Inside the card Timothy had written “Susan, I love you. I hope many good things happen for you in ’10’ ”  I realized this was my Christmas card.    Inserted between the pages of the card was another “Timothy drawing” which she had cut out.  It was a big beautiful   bird in blues and green, with a star and holly berries and leaves spilling out of its long pointed beak.

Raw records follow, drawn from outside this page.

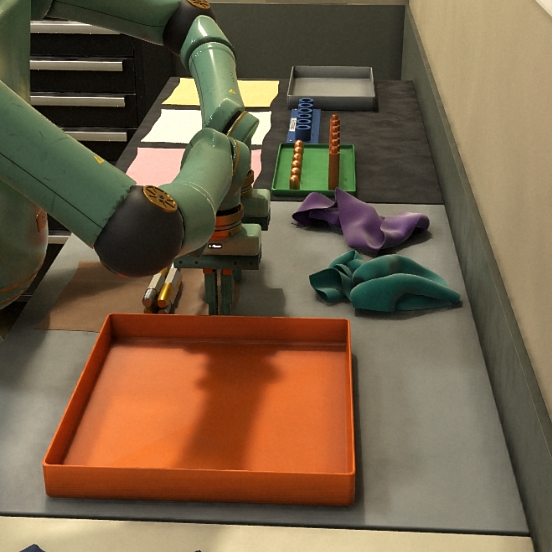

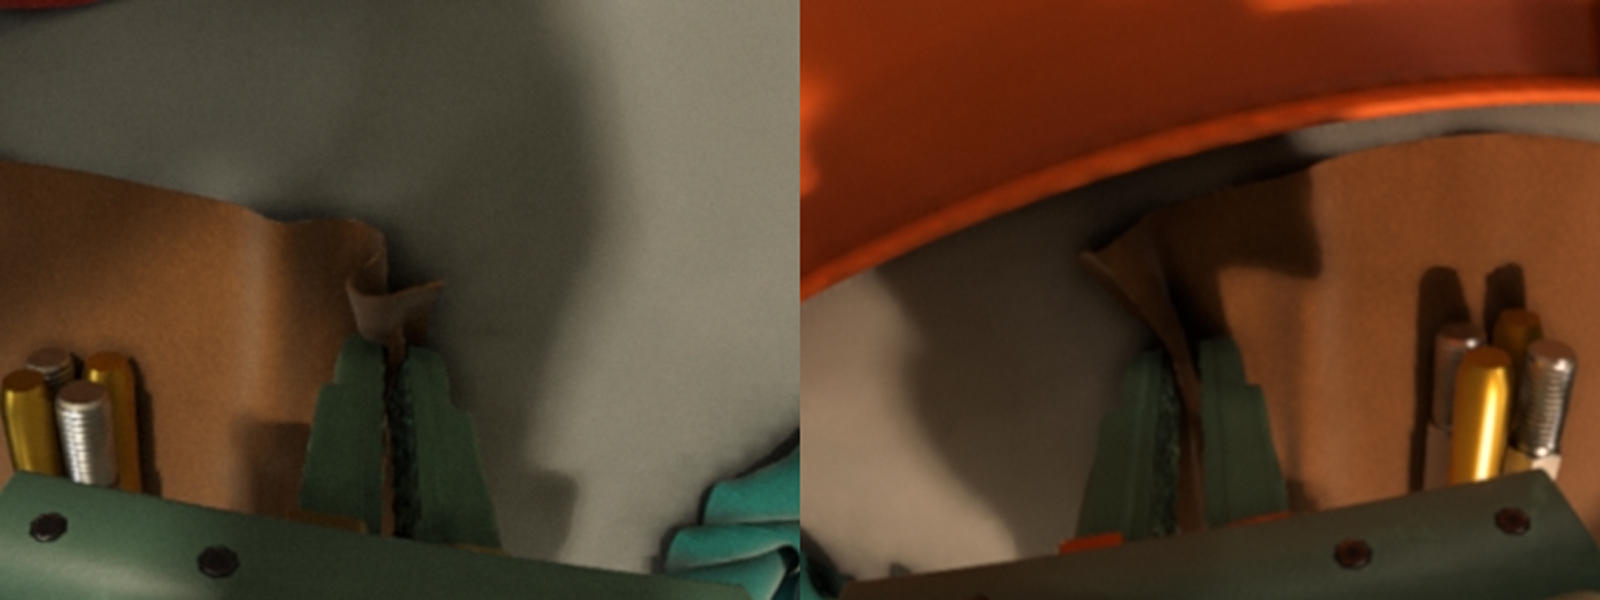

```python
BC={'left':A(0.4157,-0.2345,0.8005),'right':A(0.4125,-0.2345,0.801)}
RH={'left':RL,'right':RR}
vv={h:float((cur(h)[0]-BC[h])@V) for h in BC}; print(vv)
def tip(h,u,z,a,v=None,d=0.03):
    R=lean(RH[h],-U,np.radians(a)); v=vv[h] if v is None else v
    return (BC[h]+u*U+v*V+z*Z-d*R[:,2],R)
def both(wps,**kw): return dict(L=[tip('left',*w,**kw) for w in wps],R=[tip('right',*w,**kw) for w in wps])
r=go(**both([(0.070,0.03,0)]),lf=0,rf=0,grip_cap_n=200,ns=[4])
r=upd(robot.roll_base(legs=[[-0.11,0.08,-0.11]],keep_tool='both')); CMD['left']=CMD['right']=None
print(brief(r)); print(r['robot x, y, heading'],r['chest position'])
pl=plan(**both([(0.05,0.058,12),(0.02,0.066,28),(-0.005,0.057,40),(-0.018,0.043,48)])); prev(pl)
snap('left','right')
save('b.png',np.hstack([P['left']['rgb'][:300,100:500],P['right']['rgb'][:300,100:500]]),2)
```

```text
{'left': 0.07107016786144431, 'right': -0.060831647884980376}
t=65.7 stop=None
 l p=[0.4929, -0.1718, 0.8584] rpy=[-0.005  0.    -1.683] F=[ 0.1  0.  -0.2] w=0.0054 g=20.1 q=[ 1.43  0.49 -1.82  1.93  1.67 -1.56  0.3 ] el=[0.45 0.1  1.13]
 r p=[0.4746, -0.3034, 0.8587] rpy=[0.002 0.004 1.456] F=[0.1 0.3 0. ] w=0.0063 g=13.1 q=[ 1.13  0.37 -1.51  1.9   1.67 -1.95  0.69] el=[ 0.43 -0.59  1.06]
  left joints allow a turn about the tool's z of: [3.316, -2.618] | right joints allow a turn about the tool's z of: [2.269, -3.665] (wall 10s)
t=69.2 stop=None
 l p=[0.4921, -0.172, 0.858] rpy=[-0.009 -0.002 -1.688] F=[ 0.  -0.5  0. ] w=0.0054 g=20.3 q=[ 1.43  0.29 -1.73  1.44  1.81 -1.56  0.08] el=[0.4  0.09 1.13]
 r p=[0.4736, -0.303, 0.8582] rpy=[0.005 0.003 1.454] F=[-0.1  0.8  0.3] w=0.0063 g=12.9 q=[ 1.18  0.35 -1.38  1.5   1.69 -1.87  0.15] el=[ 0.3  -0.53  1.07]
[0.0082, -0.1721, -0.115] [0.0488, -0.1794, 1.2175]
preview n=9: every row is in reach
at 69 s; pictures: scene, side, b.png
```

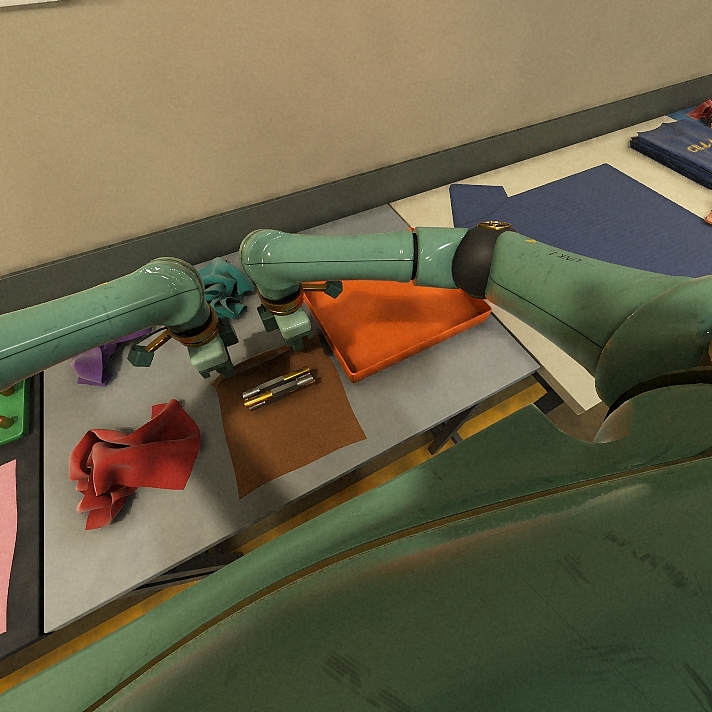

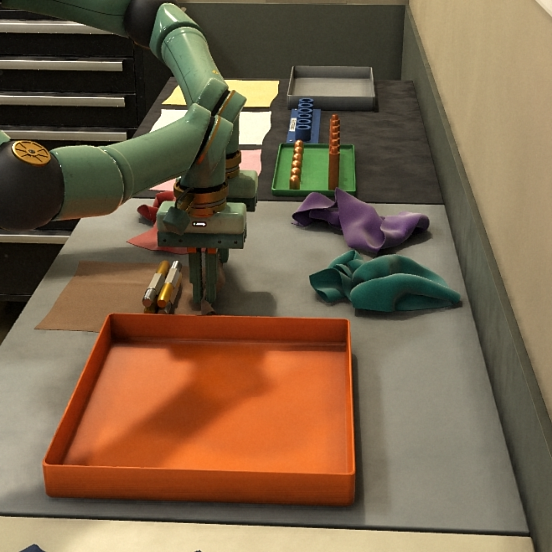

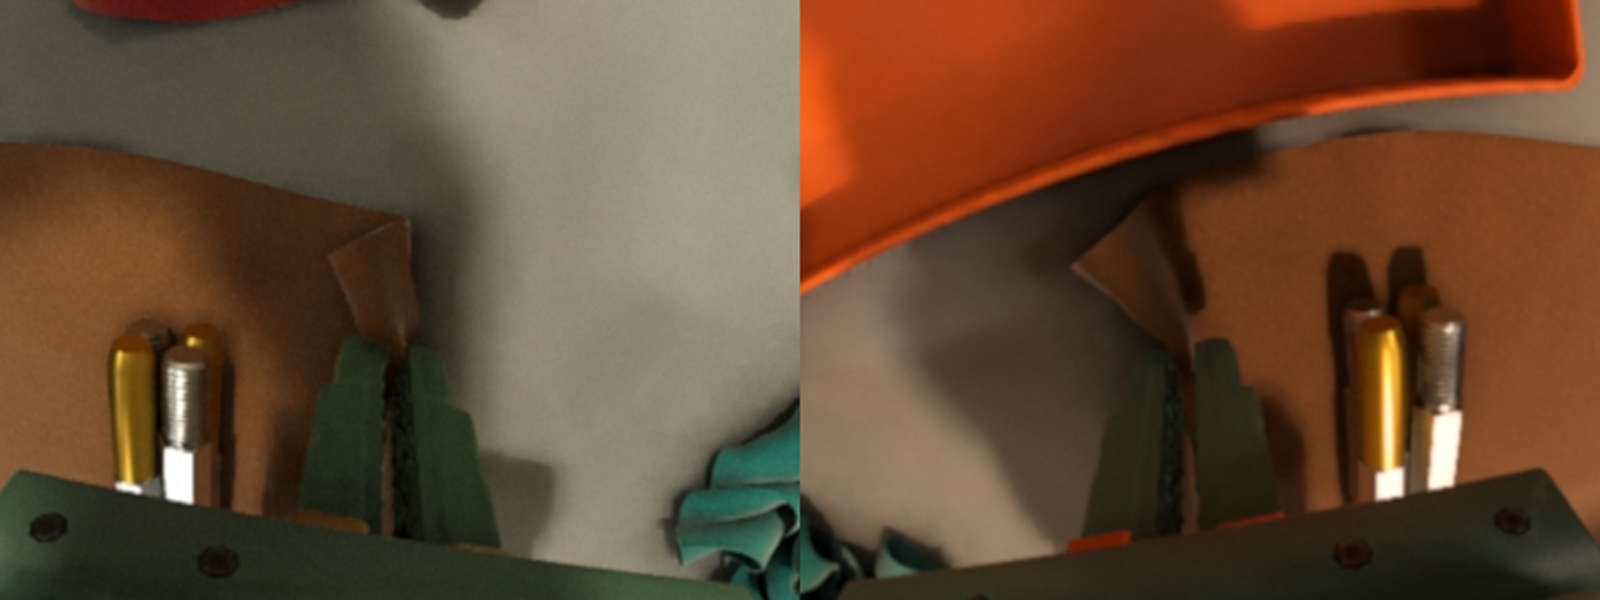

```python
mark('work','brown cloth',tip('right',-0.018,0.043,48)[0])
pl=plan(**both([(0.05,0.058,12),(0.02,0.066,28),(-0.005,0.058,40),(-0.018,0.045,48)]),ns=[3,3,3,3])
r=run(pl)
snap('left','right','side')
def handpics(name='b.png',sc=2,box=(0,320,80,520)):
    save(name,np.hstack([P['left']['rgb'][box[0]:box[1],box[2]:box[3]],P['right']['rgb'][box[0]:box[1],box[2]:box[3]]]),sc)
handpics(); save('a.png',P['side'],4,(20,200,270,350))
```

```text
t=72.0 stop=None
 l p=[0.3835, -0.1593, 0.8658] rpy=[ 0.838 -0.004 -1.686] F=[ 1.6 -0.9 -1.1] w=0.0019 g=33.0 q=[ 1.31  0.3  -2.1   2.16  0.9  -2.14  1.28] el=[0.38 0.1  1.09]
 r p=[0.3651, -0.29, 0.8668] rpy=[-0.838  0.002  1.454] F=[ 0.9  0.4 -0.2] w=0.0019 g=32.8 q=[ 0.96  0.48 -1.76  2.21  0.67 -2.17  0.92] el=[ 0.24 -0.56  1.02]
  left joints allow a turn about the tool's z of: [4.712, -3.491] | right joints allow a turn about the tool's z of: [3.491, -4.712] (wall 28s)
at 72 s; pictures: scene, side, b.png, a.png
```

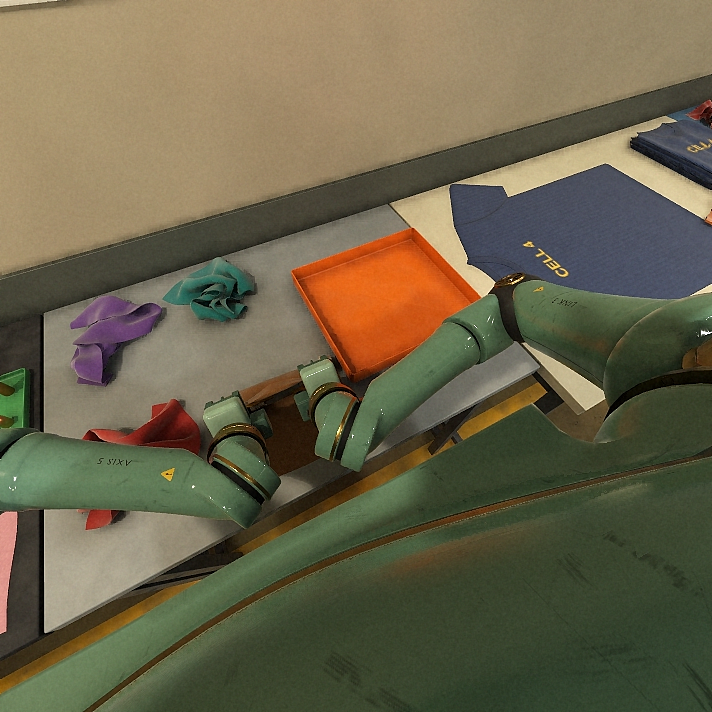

In “Deep Peace” I had already placed this star in Timothy’s heart.    We have always been thus attuned to each other in our hearts.  Front and inside of card and bird are now all matted in deep turquoise and framed in the metallic gold from her palm tree.  It is hanging next to my drawing table.  

I miss her every day, and will for the rest of my life, but it was just like Timothy to send me a last message of love.  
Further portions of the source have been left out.